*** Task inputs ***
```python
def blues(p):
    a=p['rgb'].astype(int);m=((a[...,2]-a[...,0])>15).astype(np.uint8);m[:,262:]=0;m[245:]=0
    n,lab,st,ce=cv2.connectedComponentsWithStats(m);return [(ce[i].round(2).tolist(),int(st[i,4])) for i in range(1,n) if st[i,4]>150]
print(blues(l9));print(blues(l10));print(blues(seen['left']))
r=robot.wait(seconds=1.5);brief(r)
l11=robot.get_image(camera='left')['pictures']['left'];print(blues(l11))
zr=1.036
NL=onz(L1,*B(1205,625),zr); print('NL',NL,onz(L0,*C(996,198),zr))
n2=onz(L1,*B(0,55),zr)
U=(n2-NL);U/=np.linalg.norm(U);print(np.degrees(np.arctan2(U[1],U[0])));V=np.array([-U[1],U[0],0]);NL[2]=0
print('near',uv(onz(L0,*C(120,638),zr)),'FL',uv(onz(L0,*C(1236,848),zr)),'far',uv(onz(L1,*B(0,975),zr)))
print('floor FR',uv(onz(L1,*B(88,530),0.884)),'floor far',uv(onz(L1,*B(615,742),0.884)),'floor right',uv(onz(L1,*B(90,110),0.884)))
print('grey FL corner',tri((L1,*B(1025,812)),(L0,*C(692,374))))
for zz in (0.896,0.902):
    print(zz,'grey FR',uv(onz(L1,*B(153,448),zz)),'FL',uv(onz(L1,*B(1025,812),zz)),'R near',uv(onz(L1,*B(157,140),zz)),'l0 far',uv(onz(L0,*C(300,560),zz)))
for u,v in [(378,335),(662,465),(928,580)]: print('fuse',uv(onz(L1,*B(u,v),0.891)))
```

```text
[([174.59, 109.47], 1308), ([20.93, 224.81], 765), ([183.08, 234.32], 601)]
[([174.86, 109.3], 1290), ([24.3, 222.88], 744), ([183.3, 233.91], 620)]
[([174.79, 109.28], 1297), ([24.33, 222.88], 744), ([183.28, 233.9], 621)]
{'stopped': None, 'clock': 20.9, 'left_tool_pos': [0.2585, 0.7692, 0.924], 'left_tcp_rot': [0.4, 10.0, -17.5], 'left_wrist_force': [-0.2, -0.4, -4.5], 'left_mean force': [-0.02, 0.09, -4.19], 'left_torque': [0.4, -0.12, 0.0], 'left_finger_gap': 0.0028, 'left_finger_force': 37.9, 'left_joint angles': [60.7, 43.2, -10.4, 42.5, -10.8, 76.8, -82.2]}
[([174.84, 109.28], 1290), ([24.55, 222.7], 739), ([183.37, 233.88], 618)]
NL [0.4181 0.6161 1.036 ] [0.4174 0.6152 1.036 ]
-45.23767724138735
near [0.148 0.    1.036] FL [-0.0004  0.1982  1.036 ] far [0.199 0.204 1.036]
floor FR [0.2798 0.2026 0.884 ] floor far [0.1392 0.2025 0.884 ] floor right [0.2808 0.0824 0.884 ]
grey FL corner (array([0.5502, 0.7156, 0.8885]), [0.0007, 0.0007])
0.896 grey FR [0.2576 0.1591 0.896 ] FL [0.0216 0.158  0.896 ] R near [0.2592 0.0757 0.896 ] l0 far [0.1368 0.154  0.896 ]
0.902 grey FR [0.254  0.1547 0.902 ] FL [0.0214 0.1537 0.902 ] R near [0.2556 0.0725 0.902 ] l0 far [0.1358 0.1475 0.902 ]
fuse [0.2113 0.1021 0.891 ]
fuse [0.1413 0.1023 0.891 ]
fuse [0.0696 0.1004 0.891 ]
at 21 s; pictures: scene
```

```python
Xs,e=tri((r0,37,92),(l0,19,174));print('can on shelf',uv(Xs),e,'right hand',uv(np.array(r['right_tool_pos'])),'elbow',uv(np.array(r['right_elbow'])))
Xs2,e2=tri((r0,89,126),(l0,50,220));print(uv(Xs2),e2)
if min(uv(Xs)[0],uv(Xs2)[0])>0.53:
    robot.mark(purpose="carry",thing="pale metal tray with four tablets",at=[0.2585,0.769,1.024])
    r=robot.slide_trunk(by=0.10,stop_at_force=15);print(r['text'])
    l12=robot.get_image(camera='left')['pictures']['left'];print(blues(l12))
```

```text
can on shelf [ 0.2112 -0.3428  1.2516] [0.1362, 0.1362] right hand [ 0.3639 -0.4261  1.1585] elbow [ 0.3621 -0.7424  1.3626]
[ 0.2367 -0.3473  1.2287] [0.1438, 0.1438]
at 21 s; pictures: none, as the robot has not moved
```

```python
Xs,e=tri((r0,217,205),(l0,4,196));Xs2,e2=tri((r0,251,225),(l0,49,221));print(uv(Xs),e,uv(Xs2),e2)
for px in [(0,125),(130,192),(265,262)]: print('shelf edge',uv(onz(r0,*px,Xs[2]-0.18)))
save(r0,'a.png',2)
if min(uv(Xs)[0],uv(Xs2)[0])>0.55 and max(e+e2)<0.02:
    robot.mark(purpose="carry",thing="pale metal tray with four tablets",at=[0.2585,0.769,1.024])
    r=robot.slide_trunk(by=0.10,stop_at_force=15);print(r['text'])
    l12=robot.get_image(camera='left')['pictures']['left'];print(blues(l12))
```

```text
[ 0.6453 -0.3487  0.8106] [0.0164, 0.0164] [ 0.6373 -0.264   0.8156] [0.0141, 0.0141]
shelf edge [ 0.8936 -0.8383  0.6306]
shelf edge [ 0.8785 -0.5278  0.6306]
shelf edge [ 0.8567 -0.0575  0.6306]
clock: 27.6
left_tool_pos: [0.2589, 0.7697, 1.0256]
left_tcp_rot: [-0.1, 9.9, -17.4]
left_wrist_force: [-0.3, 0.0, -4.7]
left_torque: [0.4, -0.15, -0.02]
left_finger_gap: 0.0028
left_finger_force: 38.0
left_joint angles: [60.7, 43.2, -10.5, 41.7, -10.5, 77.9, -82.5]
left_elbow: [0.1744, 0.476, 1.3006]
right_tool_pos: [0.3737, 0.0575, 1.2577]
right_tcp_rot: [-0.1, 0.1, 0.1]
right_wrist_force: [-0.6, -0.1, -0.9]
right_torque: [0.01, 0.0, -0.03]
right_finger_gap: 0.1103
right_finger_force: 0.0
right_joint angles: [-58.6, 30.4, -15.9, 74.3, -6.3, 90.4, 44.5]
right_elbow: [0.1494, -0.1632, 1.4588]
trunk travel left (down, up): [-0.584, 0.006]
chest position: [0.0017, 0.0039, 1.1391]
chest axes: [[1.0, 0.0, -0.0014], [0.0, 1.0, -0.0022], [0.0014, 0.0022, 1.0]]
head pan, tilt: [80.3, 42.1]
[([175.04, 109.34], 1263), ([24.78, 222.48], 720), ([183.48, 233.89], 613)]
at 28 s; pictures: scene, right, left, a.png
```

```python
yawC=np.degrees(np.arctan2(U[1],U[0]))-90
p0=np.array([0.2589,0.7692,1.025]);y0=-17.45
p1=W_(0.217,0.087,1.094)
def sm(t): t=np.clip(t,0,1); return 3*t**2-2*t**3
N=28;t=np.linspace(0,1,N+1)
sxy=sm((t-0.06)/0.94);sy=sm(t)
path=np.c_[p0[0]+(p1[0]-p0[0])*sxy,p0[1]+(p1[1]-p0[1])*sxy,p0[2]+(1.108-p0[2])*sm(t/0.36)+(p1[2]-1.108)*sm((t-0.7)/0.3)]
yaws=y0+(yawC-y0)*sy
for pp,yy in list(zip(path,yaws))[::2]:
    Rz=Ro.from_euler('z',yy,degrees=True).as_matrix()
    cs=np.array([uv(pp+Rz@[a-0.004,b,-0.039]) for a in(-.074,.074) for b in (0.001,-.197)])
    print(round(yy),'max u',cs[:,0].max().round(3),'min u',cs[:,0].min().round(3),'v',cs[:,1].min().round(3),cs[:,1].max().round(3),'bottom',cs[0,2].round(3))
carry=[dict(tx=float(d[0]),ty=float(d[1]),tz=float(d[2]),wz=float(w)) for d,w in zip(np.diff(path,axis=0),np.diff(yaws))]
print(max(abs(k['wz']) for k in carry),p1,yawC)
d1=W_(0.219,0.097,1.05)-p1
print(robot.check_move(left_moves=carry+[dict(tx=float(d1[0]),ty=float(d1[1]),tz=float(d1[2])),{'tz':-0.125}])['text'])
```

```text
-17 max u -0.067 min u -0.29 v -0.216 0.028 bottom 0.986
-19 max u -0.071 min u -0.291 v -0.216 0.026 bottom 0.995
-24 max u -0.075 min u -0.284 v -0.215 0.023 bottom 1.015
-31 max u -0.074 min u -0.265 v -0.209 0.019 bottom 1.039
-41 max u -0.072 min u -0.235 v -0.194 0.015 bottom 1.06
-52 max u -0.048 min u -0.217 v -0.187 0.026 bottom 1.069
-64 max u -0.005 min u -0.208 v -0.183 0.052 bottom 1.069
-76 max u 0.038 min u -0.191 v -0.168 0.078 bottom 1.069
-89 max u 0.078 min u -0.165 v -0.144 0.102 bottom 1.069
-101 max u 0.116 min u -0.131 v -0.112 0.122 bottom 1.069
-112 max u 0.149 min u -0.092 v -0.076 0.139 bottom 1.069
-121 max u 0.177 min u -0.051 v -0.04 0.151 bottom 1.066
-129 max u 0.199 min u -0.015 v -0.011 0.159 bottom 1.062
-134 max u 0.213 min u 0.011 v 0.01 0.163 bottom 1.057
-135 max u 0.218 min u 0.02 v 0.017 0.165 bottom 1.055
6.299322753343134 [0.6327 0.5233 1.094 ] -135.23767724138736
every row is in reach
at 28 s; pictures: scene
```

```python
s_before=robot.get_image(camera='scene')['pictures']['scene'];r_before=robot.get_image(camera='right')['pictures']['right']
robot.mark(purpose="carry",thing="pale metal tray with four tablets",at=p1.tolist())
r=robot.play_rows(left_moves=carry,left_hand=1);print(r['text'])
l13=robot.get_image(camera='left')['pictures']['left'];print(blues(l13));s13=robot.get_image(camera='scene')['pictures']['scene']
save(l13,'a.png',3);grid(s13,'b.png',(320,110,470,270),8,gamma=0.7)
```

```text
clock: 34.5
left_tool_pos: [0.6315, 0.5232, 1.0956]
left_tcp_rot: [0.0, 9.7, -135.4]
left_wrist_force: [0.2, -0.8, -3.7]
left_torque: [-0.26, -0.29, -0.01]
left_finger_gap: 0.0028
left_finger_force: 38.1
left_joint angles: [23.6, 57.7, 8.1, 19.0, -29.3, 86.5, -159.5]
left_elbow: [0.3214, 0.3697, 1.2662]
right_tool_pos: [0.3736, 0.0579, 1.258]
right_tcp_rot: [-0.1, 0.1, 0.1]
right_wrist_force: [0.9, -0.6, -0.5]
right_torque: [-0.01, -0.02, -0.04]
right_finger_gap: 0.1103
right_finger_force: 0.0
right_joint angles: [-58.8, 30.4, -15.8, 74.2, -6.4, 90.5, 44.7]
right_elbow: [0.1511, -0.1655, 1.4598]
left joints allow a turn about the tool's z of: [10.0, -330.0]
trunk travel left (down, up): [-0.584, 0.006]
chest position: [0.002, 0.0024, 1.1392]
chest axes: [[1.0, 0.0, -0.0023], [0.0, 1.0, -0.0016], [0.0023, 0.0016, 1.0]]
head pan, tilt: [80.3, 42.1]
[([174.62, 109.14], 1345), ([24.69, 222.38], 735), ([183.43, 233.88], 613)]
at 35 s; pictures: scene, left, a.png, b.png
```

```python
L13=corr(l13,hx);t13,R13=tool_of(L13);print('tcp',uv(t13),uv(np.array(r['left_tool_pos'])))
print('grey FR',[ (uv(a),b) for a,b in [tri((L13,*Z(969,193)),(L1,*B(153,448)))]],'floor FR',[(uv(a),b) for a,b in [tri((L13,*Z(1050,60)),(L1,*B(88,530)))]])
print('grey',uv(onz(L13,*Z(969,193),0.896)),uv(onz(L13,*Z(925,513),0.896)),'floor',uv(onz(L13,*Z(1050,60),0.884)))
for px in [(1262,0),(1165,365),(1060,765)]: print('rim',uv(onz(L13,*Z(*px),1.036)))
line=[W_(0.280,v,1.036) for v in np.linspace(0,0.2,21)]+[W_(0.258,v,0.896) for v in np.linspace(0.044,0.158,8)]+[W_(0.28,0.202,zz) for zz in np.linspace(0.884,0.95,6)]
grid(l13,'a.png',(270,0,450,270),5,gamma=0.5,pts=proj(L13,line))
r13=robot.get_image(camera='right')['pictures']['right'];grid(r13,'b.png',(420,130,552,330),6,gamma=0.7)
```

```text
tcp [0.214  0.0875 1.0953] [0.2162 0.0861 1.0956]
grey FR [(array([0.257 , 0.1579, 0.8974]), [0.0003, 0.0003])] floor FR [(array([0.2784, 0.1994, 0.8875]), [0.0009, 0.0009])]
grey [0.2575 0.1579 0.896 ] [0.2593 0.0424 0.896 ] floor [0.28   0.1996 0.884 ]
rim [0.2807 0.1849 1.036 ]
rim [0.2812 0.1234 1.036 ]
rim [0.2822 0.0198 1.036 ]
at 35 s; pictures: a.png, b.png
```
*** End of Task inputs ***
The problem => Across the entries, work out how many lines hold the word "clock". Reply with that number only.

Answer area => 3